The answer is affirmative and we can go even further!

Theorem. Let $\bar{b} := \tilde{\nu}(a)+2$, where $$ \tilde{\nu}(a):= \begin{cases}\nu_{5}\left(a-1 \right) & \text{if} \hspace{3mm} a \equiv 1\pmod{5} \\ \nu_{5}\left(a^{2}+1\right) & \text{if} \hspace{3mm} a \equiv 2,3 \pmod{5} \\ \nu_{5}\left(a+1 \right) & \text{if} \hspace{3mm} a \equiv 4\pmod{5} & . \\ \nu_{2}\left(a^{2}-1\right)-1 & \text{if} \hspace{3mm} a \equiv 5 \pmod{10}\\ 0 & \text{if} \hspace{3mm} a \equiv 0\pmod{10} \end{cases} $$ [$\nu_p(a)$ indicates the $p$-adic valuation of the argument, as usual.]*

In radix-$10$ (i.e., considering the usual decimal numeral system), for any positive integer tetration base $a$, the tetration $^{\bar{b}}a$ (i.e., $a^{a^{a^{\dots}}}$ ($\bar{b}$-times)) originates at least $\bar{b}-2$ stable digits, where we call "stable digits" the last digits belonging to the "fixed sequence" referred by the OP.

Proof. If $a$ is a multiple of $10$, the proof is trivial (see Congruence speed of tetration bases ending with $0$ for a general formula of the number of stable digits frozen by any unit increment of the hyperexponent).
Now, assume that $a \in \mathbb{N}-\{0,1\}$ is not a multiple of $10$, and then the congruence speed, $V(a, b)$ of $^{b}a$ (see The congruence speed formula) is always constant at height $b \geq \bar{b}$ (mine is just a sufficient but not necessary condition on the hyperexponent size for the constancy of the congruence speed of $a$, see Number of stable digits of any integer tetration) and it is also a positive integer.
Thus, let us write $b \geq \bar{b} \Rightarrow V(a,b) = V(a)$, and in general we have $V(a, b)\geq 1$ as long as $b > 1$ (i.e, if $a=2$, then $V(2,1) =V(2,2) = 0$ and $V(2,b) = V(2) = 1$ iff $b \geq 2$).
Consequently, for any $b > 1$, $^{b}a$ is characterized by at least $b-2$ stable digits at the end of the result, and then we can get infinitely many stable digits for each $a$ as $b$ is free to run over the positive integers.

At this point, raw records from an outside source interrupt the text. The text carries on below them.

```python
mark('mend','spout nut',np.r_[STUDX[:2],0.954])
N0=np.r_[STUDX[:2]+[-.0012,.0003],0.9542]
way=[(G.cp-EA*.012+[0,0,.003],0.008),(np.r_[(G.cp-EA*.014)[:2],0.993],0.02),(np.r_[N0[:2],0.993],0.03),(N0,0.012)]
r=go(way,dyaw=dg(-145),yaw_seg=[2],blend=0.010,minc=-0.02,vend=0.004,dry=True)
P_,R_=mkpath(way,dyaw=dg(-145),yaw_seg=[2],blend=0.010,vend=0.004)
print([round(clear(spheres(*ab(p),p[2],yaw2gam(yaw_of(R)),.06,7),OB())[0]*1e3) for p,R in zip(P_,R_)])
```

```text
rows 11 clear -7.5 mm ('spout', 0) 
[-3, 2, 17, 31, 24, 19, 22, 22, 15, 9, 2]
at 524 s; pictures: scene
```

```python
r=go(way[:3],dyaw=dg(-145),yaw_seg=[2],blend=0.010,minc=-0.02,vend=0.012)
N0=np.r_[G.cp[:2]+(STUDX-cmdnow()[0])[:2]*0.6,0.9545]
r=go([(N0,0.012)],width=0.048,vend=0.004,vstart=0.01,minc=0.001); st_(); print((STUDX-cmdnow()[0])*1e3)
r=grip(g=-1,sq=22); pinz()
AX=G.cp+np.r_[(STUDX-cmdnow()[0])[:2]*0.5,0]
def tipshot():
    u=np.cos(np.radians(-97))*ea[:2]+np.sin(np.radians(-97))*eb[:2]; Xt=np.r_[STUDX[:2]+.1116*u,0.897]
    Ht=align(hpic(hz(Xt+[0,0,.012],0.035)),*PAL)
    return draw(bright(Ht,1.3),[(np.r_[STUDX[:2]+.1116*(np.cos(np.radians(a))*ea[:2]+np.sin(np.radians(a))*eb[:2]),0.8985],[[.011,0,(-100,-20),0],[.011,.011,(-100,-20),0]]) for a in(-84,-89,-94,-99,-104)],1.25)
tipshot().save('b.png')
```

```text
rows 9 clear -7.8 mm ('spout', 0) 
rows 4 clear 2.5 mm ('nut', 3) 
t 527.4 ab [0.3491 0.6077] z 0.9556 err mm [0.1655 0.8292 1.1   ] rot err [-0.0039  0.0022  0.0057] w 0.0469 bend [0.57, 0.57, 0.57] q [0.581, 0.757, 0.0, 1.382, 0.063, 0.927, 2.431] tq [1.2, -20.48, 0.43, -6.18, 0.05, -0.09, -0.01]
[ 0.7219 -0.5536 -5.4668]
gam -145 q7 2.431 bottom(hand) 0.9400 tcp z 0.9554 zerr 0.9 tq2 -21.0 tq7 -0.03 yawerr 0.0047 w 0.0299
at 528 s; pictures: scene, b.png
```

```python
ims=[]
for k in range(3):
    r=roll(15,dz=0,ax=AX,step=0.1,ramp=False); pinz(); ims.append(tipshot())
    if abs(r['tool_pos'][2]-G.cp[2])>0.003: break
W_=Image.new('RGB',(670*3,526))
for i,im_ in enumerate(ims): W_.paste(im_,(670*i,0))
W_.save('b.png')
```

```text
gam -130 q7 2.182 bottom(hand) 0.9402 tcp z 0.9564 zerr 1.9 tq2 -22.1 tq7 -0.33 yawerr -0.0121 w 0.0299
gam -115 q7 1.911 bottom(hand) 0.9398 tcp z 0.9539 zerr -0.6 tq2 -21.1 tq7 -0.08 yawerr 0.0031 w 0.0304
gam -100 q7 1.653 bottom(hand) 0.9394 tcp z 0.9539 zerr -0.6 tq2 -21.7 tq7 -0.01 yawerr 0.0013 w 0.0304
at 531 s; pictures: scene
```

For example, Theorem 2.3 of Graham's number stable digits: an exact solution proves that the well-known Graham's number, $G:=g_{64}$, has exactly $slog_3{(G)}-1$ stable digits, where $slog_3{(G)}$ indicates (integer) super-logarithm base $3$ of $G$ (see Definition 2.1 of the above-mentioned preprint), since $V(3,1)=0$ and $V(3,2)=V(3,3)=V(3)=1$.